Ayrisa⁰⁷ - O-ow!

Matahari tertutupi kumpulan awan pagi ini, membuat suasana kota tidak terlalu panas seperti biasanya. Burung-burung yang sudah terbangun dari tidurnya mulai berkicau ria di dahan-dahan pohon, seakan menyambut hari baru ini.

Dara terlihat sibuk dengan peralatan memasaknya ketika Ayrisa sampai di dapur, pun Antra masih menikmati sarapannya dengan tenang di meja makan. Hari ini si bungsu memang bersiap lebih awal. Sekarang saja ia sudah rapi dengan seragam olahraganya.

Duduk di kursi meja makan, tas miliknya beserta paper bag berisi seragam ditaruh di dekat kaki kursi yang ia duduki. Segelas susu cokelat yang sudah tersaji di depannya langsung diminum oleh Ayrisa dalam beberapa tegukan. Setelah itu ia mengelap noda susu di sudut bibirnya menggunakan tisu.

"Kamu gak sarapan dulu, Ay?" Sang ayah bertanya setelah meminum habis kopinya yang tersisa seperempat gelas.

"Nggak, Yah." Ayrisa memang selama ini tidak terbiasa untuk sarapan. Karena itulah Dara membuat alternatifnya dengan susu agar gadis itu masih tetap mendapat asupan sebelum berangkat sekolah.

"Kalau gitu kita berangkat sekarang." Ayrisa mengangguk, ikut berdiri dari duduknya. Ia ikut saja kalau sang ayah yang ingin mengantarnya. Kalau berangkat dengan sang ayah ia tidak perlu ribet menggunakan masker.

Kemudian ia menyalimi tangan sang bunda sebelum menyusul sang ayah yang sudah jalan terlebih dulu.

Di luar, Antra sudah menunggu putri bungsunya di dalam mobil. Setelah Ayrisa masuk dan duduk dengan nyaman di kursi penumpang samping pengemudi, mobil langsung melaju membelah jalanan kota.

Jalanan kota yang tidak terlalu ramai di pagi ini membuat mobil dengan cepat sampai sekolah Ayrisa.

Sebelum keluar dari mobil, Antra menyodorkan selembar uang berwarna biru. Katanya sebagai uang jajan tambahan, tentu Ayrisa menerimanya. Lagipula tidak baik menolak rezeki yang menghampiri di depan mata, begitu ajaran dari bundanya.

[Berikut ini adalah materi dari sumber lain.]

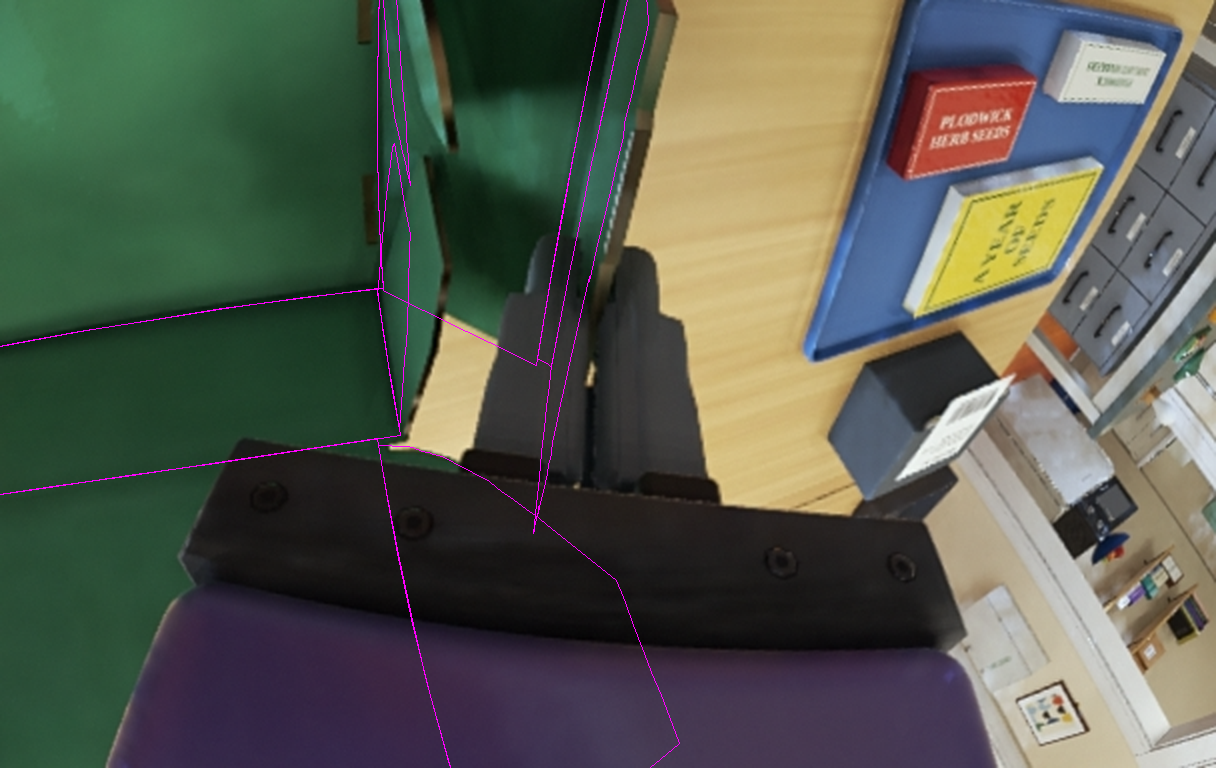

Keadaan sekolah masih sepi ketika Ayrisa memasuki lobi. Baru ada beberapa siswa yang tiba di kelas mereka dan memilih memainkan ponsel sambil menunggu teman sekelas. Sama pula dengan kelas Ayrisa begitu ia tiba di sana. Ada Melia yang sedang berada di bangkunya di deretan kedua sambil menonton entah apa di ponselnya. Sesekali ia menyuapkan potongan roti bakar—yang Ayrisa yakini dibeli di kantin sekolah—ke mulutnya.

Ada juga Vyana dan Putri yang sama-sama sibuk dengan ponsel masing-masing.

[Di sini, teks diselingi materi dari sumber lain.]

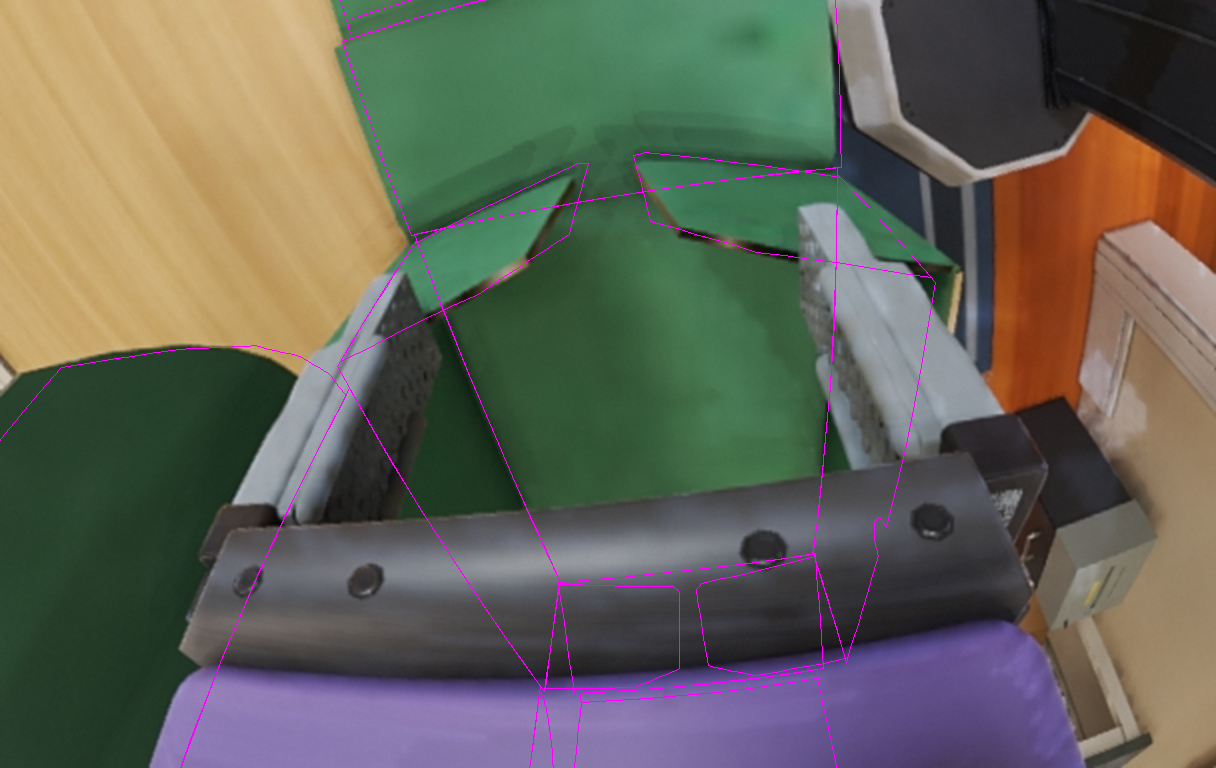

"Selamat pagi." Ayrisa mengucapkan salam saat masuk ke dalam kelas. Ketiga teman sekelasnya itu menjawab singkat kemudian kembali fokus pada layar ponsel mereka.

Baru saja Ayrisa menempatkan dirinya dengan nyaman di atas bangku miliknya, Melia sudah berada di sampingnya—lebih tepatnya duduk di bangku yang berada di sebelahnya.

"Ayrisa, cerita yang lo rekomendasiin baru gue selesain semalam. Dan gue suka banget, ceritanya bagus parah! Apalagi di bab yang mendekati ending, itu gue sampe gak sadar kalau udah nangis. Gila, parah banget itu cerita." Melia langsung berujar dengan nada antusias dan menggebu-gebu. Ayrisa membalasnya dengan sebuah senyuman, ia ikut senang Melia lagi-lagi puas dengan cerita yang direkomendasikan oleh dirinya.

Kelas semakin ramai ketika satu per satu siswanya mulai berdatangan. Lima menit setelah siswa terakhir datang, bel pun berbunyi.

Pelajaran pertama untuk hari ini tidak memerlukan buku, mereka akan belajar di lapangan. Ya, olahraga.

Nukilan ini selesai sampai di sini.